Тротуар в трещинах и в одном месте ступеньки. Немного… Одна, две… Еще одна. Как ловко я спрыгиваю с них, держа маму за руку. «Раз-два-три! Улица, замри!» И она, и без того тихая, замирает, залитая солнцем.
Медвежонок
Вечер плавно плывет над дворами и улицей Большевиков. Стихает говор дня. Звезды высыпают за порог небесного жилища. «Вон Большая Медведица, а вот Малая…» – говорит дядя. И я смотрю во все глаза и вижу, как мама-Медведица ведет своего медвежонка на прогулку. Я немного завидую медвежонку, ведь ему ночью не надо спать.
Духовой оркестр
В Первомайском саду, где вращалась карусель, по выходным играл духовой оркестр. Музыканты в белых рубашках играли под открытым небом. Капельмейстер вставал на цыпочки. На кончике его дирижерской палочки сидела бабочка. Солнце пробивалось сквозь листву и ложилось светлыми пятнами на эстраду и лица музыкантов, блестело на медных трубах и литаврах. Музыка уносила в небо этот парк, этот день, всех нас.
А потом она возвращала все на место, в целости и сохранности. И продолжалось воскресенье.
Газировка
В нашем доме имелся водопроводный кран с холодной водой. Уличной колонкой мы не пользовались. Но эта железная колонка – синий столбик с тугой ручкой – привлекала меня с двоюродной сестрой. Поднимешь с усилием ручку, и мощным потоком ударит струя воды. Подставишь ладони, и брызги разлетаются по все стороны, как салют. И в каждой капле отражается солнце. Пьешь эту солнечную радость и смеешься.
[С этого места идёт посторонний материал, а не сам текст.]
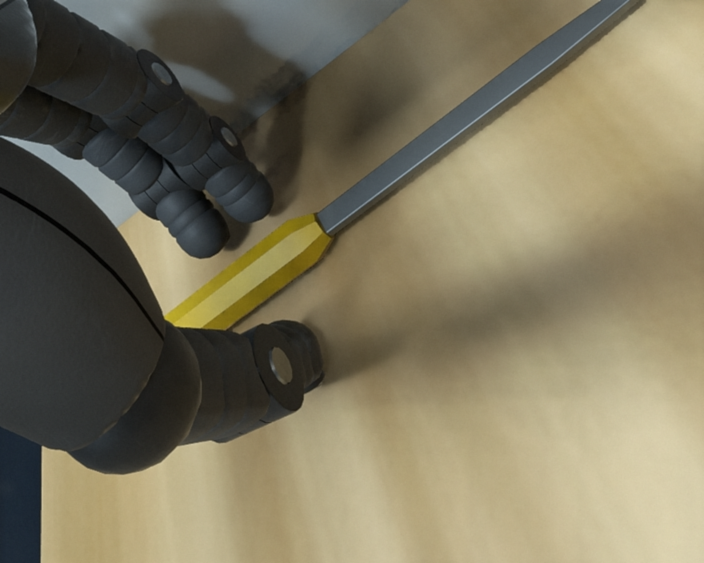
Вода бодрит, как газировка.
Цыган
Недалеко, через две улицы, находится Центральный рынок. Мимо зеленых ворот, ведущих к нам во двор, проезжает по мостовой лошадь, а в телеге сидит бородатый цыган. Он цокает языком, подергивает вожжи, взмахивает кнутом, но никогда не ударяет лошадь.
Скрип-скрип
Бабушка сидит возле забора на низеньком табурете и читает толстую книгу или шьет очередные наряды для наших кукол. Пес Чарлик пристраивается возле нее. Потом ему становится жарко, и он уходит на кресло в бабушкину комнату, где нет окон, но на стене есть фотография бабушкиной мамы в длинном платье с кружевным воротничком.
Теперь понимаю, что бабушка чувствовала себя маленькой, глядя на свою молодую маму.
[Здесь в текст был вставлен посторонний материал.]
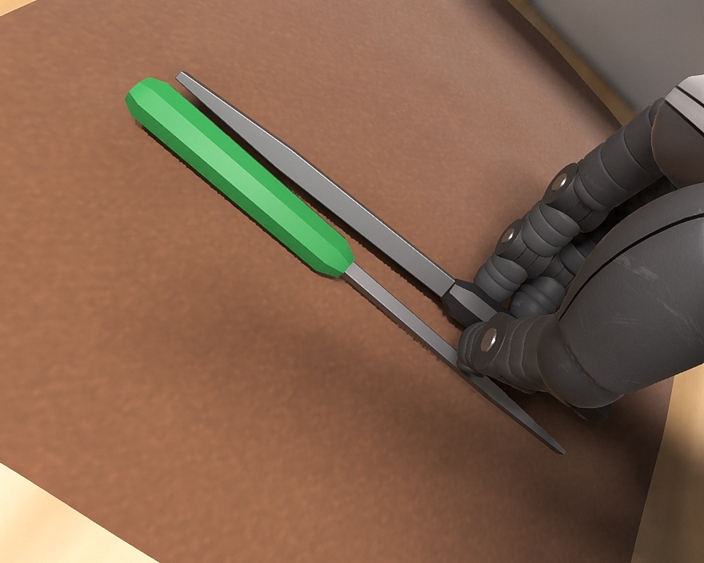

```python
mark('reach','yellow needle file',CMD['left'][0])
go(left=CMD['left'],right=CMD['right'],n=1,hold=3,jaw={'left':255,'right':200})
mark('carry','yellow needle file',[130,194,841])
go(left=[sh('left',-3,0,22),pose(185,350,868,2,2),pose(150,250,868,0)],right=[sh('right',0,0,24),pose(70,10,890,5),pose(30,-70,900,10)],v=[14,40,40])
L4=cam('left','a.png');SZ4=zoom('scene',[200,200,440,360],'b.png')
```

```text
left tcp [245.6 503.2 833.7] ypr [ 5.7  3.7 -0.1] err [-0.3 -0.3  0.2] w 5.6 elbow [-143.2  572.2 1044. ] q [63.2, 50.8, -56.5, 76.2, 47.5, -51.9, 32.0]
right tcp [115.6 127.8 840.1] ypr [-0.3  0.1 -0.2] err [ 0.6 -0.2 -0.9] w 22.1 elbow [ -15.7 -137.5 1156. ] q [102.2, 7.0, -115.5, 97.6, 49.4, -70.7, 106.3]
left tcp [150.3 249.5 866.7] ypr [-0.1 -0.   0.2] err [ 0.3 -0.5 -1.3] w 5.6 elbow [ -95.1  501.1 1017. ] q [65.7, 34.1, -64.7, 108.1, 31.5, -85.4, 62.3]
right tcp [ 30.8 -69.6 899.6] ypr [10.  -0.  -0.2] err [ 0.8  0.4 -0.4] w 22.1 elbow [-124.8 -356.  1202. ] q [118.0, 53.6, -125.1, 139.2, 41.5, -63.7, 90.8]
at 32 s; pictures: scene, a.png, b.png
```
Вот и бабушка возвращается со двора. Скрип-скрип по половицам бабушкины ноги в разношенных шлепанцах. И скрип-скрип – за нею я – хвостиком, бантиком, вечной просьбой: «Бабушка, почитай мне!»
Начитанные
В детстве все были начитанные, даже еще не умея читать. «Он живой и светится» – бормотал один малыш. «Цветик –семицветик» – откликался другой.
Я еще не умела читать, но уже знала и Мойдодыра, и Иван-Царевича, и Айболита, и Человека рассеянного с дядей Степой. Это все бабушка. Зимой, забравшись на её кровать, мы читали детские книги. А летом сидели на деревянных порожках, по которым поднимались к входной двери, чтобы выйти из дома. Дверь открыта, двор дышит травой и землей, а бабушка читает. И просыпается Спящая Красавица, теряет туфельку Золушка, Герда находит Кая.
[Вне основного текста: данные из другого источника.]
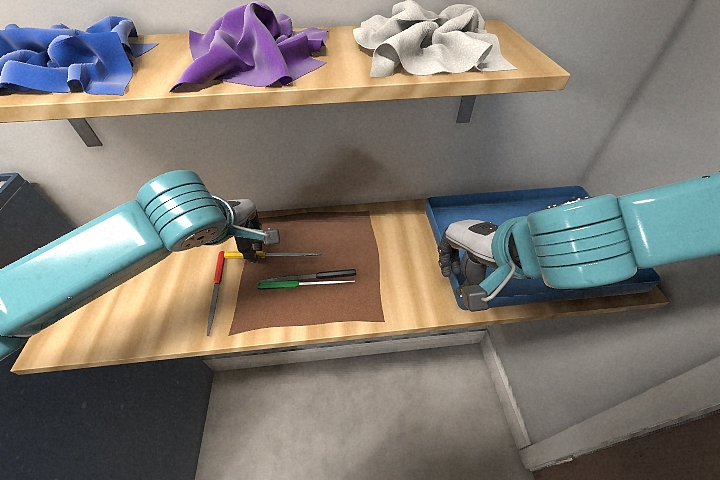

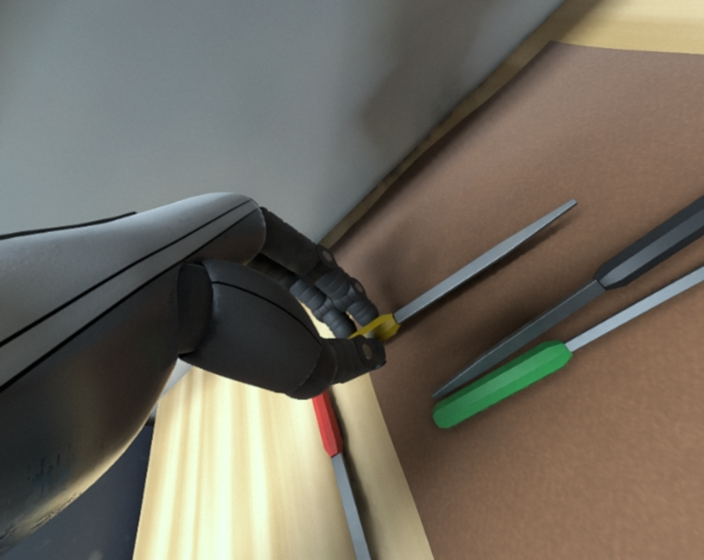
Вот-вот пойдет дождь, а мы под крышей, а мы рядом, как два птенца – бабушка и я – на ступеньках деревянного крыльца.
Куколка
Мама говорит:
– Смотри, какая куколка. Она спит, а когда проснется, то станет бабочкой.
И я бегу проверять всех своих кукол – не выросли ли у них крылья?
Шарик
Дядя надувает воздушный шарик.
– Хватит! Хватит! – беспокоится мама.
– Еще! Еще! – кричим мы с сестрой.
Пятка-лампочка
Бабушка штопает мой носок, натянув его на перегоревшую лампочку. У нее вообще-то есть деревянный грибок, но сегодня она решила взять лампочку. Теперь я буду теперь ходить по вечерним улицам, и светить издали пяткой.
Выросла
– Я выросла! Выросла? – спрашиваю у взрослых, которые отмеряют мой рост на стене карандашом. Я даже пытаюсь встать на носочки, но дядя Саша мягко надавливает ладонью на мою макушку – «Не спеши, еще подрастешь!»
Среди облаков
Вы поднимите глаза к небу и вот она я! – раскинув руки – лечу среди облаков. Мои руки заняты васильками и незабудками. Я собирала их по синим лугам, и облака, как белые барашки паслись рядом. Каждому-каждому подарю небесный цветок.
Смотрите в окно, дорогие люди! Там, среди белых облаков и синих цветов, лечу к вам я. И васильки в моих руках. Встречайте!